El caso de Gustavo Valle es diferente. Él es escritor y llegó a Buenos Aires en 2005. Ya lleva publicados cuatro libros en la Argentina y tuvo un hijo aquí, así que simbólicamente ya plantó un árbol en esta tierra. Pese a que llegó cuando todavía vivía Chávez y se autodenomina como un “emigrante amateur”, es muy crítico de la dictadura venezolana y no duda en hablar de barbarie. En su texto “Un fuerte aplauso para Yelimar. (Peripecias de un venezolano en Buenos Aires)”, publicado en la revista Cuadernos Hispanoamericanos, Gustavo sostiene que el desafío que enfrentan los venezolanos fuera de su país es “construir ese relato continuo, comprensible y verosímil de nuestra tragedia; un argumento lo suficientemente sentido, sencillo y documentado que logre vencer, o al menos debilite, las recalcitrantes actitudes que muchas veces debemos enfrentar en contextos en los que se asocian los atropellos a los derechos humanos exclusivamente a gobiernos dictatoriales de derecha. Construir esa narración, apoderarse de ella y difundirla, contribuirá a fundar un nuevo domicilio vital que le permita al emigrado recuperar la dignidad que le arrebataron”.

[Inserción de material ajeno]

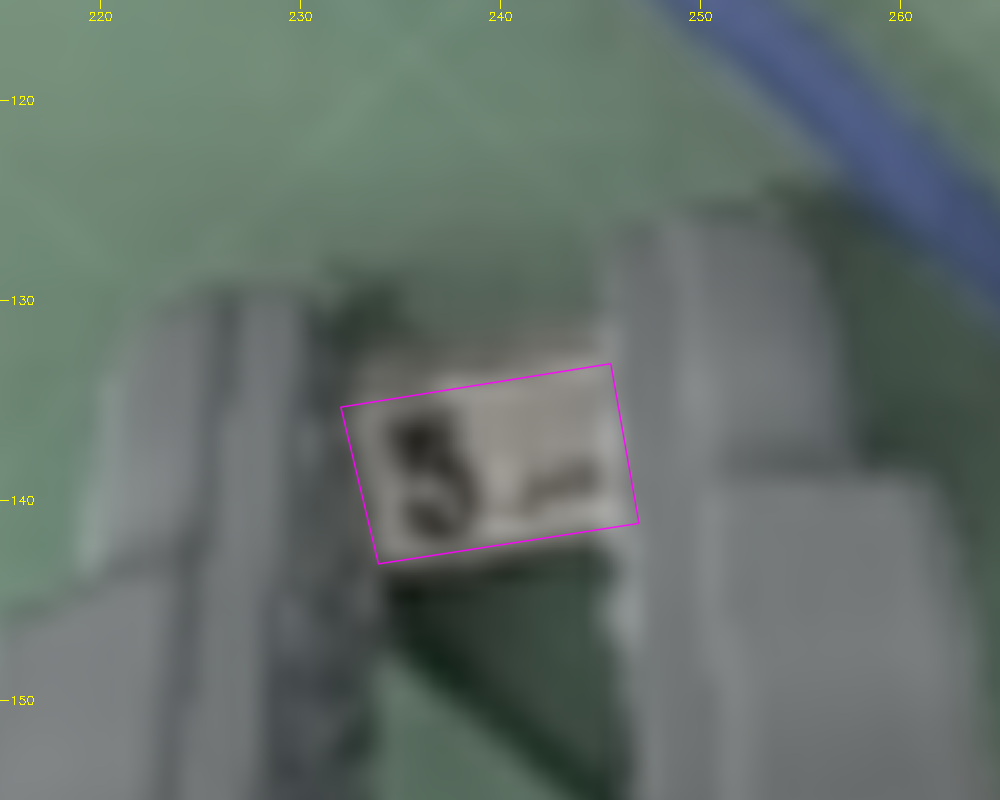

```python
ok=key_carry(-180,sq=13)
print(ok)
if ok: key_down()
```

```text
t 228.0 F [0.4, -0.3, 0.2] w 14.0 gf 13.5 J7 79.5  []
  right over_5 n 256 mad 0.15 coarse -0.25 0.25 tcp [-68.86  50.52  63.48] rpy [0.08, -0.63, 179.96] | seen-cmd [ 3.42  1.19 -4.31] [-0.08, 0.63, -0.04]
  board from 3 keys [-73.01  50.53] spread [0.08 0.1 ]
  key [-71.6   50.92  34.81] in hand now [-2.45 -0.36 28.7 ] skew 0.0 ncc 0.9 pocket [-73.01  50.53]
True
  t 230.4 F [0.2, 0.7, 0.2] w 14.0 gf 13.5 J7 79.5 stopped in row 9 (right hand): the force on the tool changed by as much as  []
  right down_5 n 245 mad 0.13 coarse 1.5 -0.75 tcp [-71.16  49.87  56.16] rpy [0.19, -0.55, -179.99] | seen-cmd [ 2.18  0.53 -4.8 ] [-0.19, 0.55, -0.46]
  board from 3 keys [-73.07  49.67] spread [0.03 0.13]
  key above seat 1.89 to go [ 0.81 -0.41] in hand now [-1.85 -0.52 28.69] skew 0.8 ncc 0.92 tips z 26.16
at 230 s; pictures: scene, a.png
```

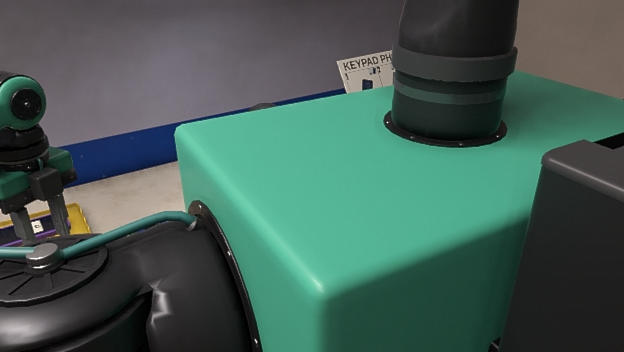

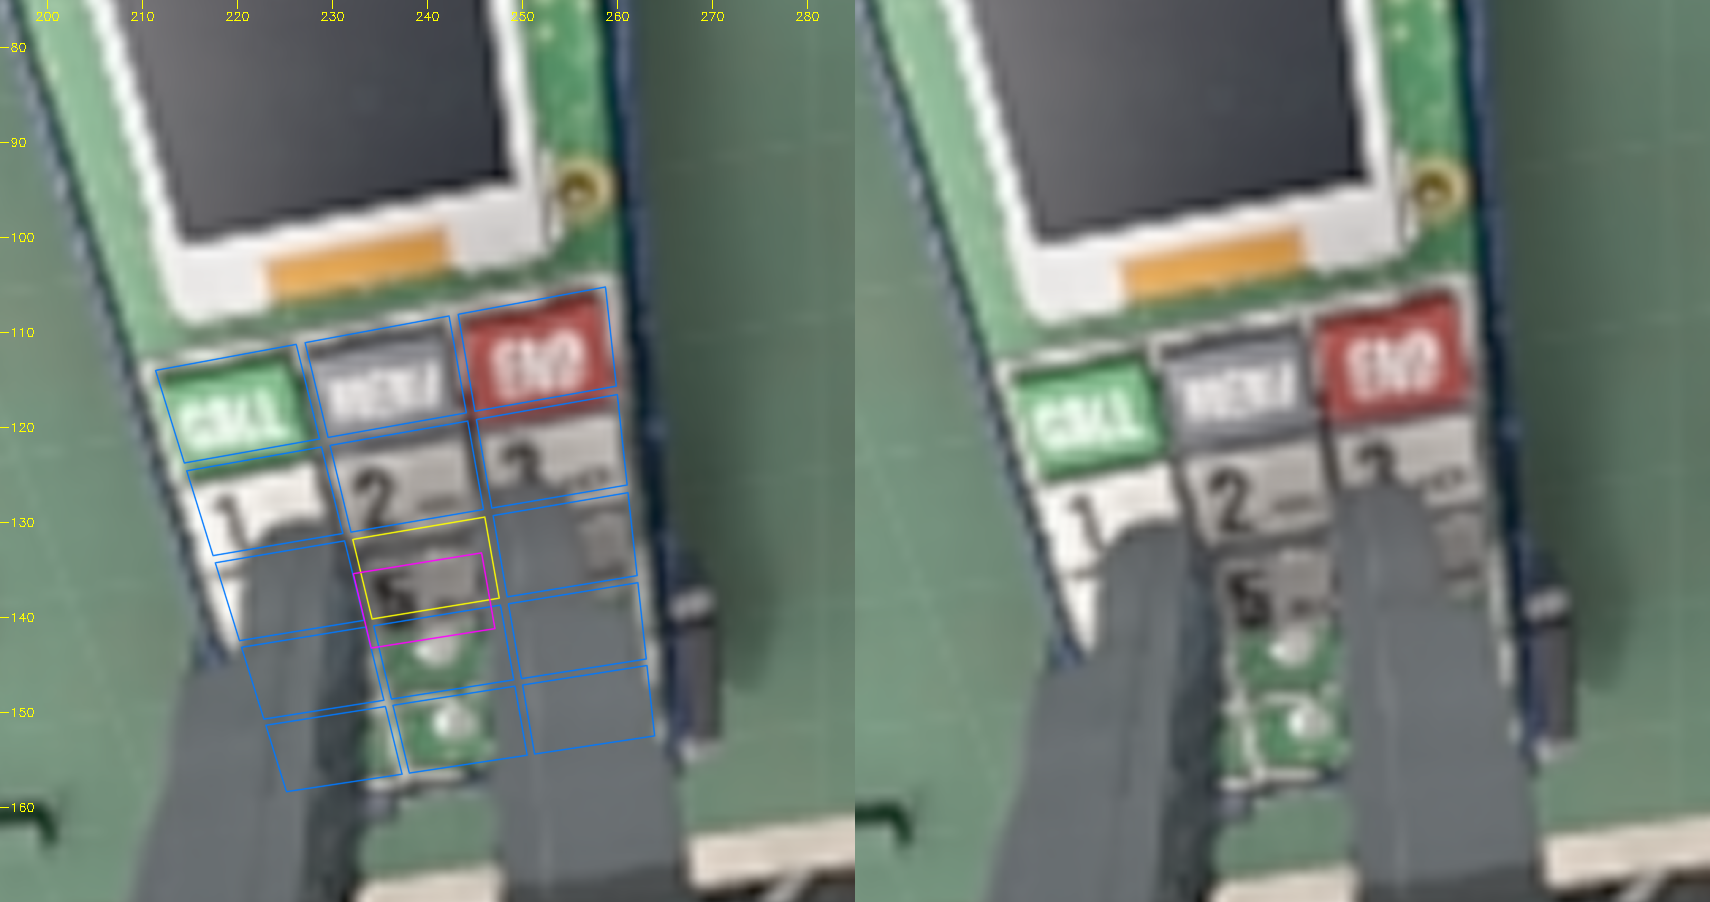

Como lo muestran estas palabras, el caso de los exiliados venezolanos es una verdadera prueba de fuego para el discurso que apuesta por una ampliación de los derechos y una sociedad más igualitaria: estos principios son universales y no pueden administrarse parcialmente según la ideología de las personas. En un mundo que atraviesa una crisis migratoria de dimensiones catastróficas, nos faltan narraciones que nos permitan comprender y dar respuestas. Pienso en el futuro de Daymari, Andrea y Víctor, en mi entrevistado, en Gustavo Valle, en su amor a dos países, el de nacimiento y el de adopción, y en un mundo en el que la hospitalidad sea un acto previo a cualquier ideología.